C’est grâce à la projection de six cellules le long d’un couloir reflétant la lenteur du quotidien en prison pour femmes que Dénombrement, regard sur l’incarcération au féminin fait ressentir l’enfermement au public. Les spectateurs et spectatrices sont ainsi convié(e)s à écouter le documentaire entre deux murs étroits créant une tension presque étouffante. À tour de rôle, les six femmes racontent un pan de leur vie et témoignent de leurs épisodes respectifs en milieu carcéral maintenant terminés. Avec des discours tantôt douloureux, tantôt remplis d’espoir, ces détenues évoquent toutes le besoin d’amour et celui d’être écoutées.

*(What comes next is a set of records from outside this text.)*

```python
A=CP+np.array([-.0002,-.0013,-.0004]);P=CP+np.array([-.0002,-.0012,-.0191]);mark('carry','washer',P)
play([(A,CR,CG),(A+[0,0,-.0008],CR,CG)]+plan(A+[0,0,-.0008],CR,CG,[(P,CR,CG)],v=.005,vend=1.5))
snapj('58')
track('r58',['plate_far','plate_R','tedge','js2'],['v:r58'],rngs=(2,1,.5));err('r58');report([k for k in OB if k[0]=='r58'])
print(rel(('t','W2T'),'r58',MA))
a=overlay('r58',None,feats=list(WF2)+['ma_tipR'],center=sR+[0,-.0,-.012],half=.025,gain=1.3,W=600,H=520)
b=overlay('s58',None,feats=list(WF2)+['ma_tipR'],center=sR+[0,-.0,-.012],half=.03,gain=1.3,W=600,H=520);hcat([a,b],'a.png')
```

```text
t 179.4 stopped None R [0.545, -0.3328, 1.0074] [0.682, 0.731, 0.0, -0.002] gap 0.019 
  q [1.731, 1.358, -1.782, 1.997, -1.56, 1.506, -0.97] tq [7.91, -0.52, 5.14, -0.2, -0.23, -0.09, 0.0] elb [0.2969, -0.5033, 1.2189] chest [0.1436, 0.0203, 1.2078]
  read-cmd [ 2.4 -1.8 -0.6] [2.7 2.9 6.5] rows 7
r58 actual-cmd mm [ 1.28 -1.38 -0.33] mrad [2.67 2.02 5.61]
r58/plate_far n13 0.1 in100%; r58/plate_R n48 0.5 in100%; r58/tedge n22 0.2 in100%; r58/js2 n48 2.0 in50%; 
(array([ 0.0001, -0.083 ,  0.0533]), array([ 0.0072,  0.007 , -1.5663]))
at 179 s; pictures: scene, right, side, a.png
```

Présenté au coeur de la Cinémathèque québécoise, le court métrage encourage l’immersion. Un seul mur est sollicité pour les six projections simultanées, chacune montrant une porte ouverte sur la cellule d’une détenue et donnant l’impression d’être dans une aile de prison. Tout au long du documentaire, les six femmes n’ont aucune interaction entre elles. Elles tiennent tour à tour leurs monologues, dévoilant l’expérience de la judiciarisation sans jamais s’entrecouper, ni même s’échanger un regard, chacune étant encloisonnée dans sa cellule individuelle.

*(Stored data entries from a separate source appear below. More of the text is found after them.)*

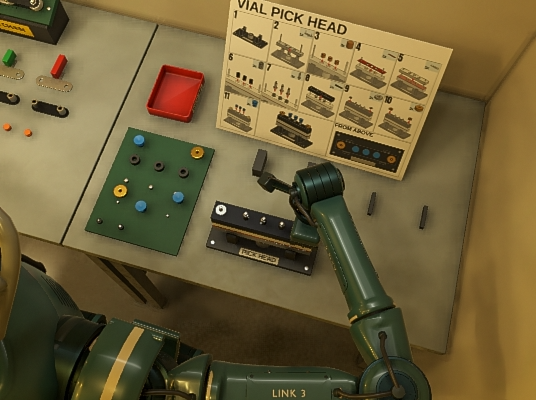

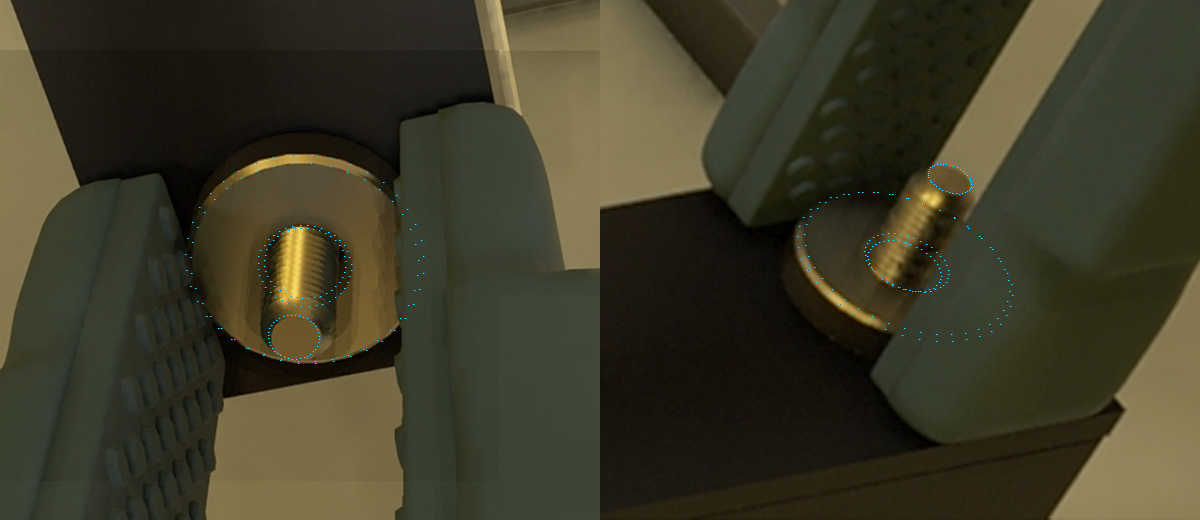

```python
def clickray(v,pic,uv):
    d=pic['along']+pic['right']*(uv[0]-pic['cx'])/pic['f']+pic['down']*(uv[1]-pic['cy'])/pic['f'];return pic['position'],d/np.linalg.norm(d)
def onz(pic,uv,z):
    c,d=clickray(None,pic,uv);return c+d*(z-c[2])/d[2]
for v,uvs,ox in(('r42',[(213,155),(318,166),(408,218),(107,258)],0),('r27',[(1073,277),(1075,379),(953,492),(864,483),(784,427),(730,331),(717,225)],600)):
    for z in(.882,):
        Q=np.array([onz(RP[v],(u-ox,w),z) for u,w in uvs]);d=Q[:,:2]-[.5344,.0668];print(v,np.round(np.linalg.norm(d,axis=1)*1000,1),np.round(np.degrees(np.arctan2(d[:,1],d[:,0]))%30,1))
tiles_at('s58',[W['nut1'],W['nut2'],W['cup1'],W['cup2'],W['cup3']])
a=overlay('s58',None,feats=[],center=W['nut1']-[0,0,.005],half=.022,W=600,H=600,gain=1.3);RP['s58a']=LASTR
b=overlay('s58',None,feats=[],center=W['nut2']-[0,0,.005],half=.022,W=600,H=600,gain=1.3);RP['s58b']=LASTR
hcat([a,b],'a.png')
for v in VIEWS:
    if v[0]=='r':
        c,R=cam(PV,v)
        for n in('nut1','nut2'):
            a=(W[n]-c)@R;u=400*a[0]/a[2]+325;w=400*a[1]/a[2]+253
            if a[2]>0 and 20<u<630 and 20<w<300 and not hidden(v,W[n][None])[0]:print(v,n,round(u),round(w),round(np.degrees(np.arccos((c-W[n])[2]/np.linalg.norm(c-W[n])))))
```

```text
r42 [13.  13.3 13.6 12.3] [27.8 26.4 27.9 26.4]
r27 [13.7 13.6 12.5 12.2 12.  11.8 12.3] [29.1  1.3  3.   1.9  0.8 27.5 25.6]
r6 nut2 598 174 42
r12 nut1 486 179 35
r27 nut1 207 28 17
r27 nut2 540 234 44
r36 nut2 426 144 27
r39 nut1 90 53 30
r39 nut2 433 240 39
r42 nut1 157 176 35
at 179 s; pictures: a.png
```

L’installation documentaire d’une vingtaine de minutes présente de manière bouleversante les enjeux et les sentiments liés à l’incarcération au féminin : l’impuissance, la solitude, l’injustice d’être jugée plus sévèrement que les hommes, la maternité et la relation avec les enfants.

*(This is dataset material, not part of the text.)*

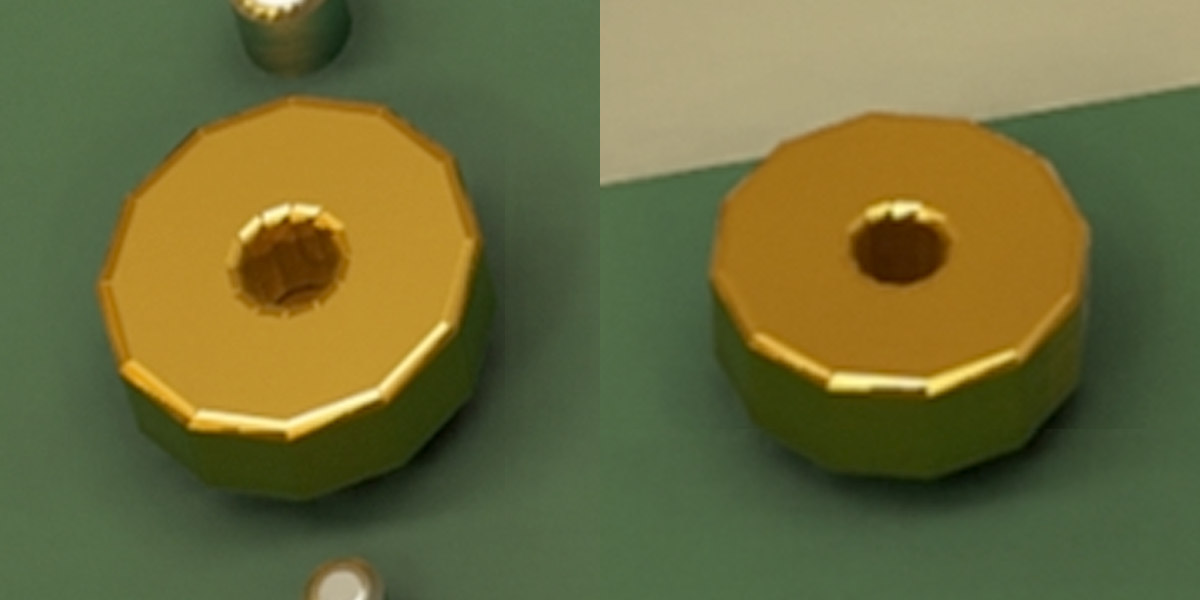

« Le mot dénombrement, on l’entend huit fois par jour [quand on est en prison] », témoigne Carole, l’une des six ex-détenues, présente lors d’une discussion qui s’est déroulée le 18 novembre dans le cadre des RIDM. Le dénombrement, c’est la procédure quotidienne durant laquelle les personnes détenues sont comptées et recomptées.
La projection vidéo humanise ces six femmes qui, en prison, pouvaient avoir l’impression de n’être qu’un numéro. L’exposition démontre bien comment cette déshumanisation, cette disparition de l’identité individuelle afin de faire fondre le tout dans un amalgame diffus d’identités collectives, est bien le propre du système carcéral.
Concis et émouvants, les témoignages permettent de lever le voile sur la féminité et l’incarcération. Les détenues ont des parcours très distincts : l’une d’entre elles n’a passé que trois mois en prison, alors qu’une autre y a purgé une peine de 24 ans. La projection documentaire illustre à la fois la singularité de leurs cheminements tout en présentant l’épreuve commune qu’elles ont eu à surmonter. Lors d’un rare plan où une détenue est à l’extérieur de sa cellule, Christine récite, dans un parc, une lettre s’adressant à son fils qui s’est suicidé pendant son incarcération, laissant place à un moment fort en émotions.
La guérison à travers l’art
Le collectif Art Entr’Elles a réalisé, avec Dénombrement, un regard sur l’incarcération au féminin, un projet collaboratif à caractère militant. Initié en 2009, le collectif réunit des femmes judiciarisées et des artistes professionnelles dans un processus de collaboration et de réalisation artistique. Cette initiative avait donné naissance, en 2011, à l’exposition AGIR | ART DES FEMMES EN PRISON, présentant des oeuvres interdisciplinaires créées à l’intérieur de centres de détention.
Élucidant des questionnements sur la judiciarisation au féminin, l’installation immersive démystifie les préjugés quant aux prisonnières et décortique la personnalité de ces femmes. Dans certains témoignages, ces dernières expliquent qu’il peut être difficile de sortir de la prison, car leur mode de vie doit changer d’une façon draconienne.
Les récits sont souvent remplis d’espoir, comme si ces six femmes avaient continué à cheminer après leur sortie de prison. La réalisation du projet Dénombrement, un regard sur l’incarcération au féminin s’inscrit dans le processus de guérison en travaillant de pair avec des artistes visuelles, mais surtout des personnes marquées par leur expérience, et permet d’ouvrir une réflexion et des discussions sur la féminité en détention.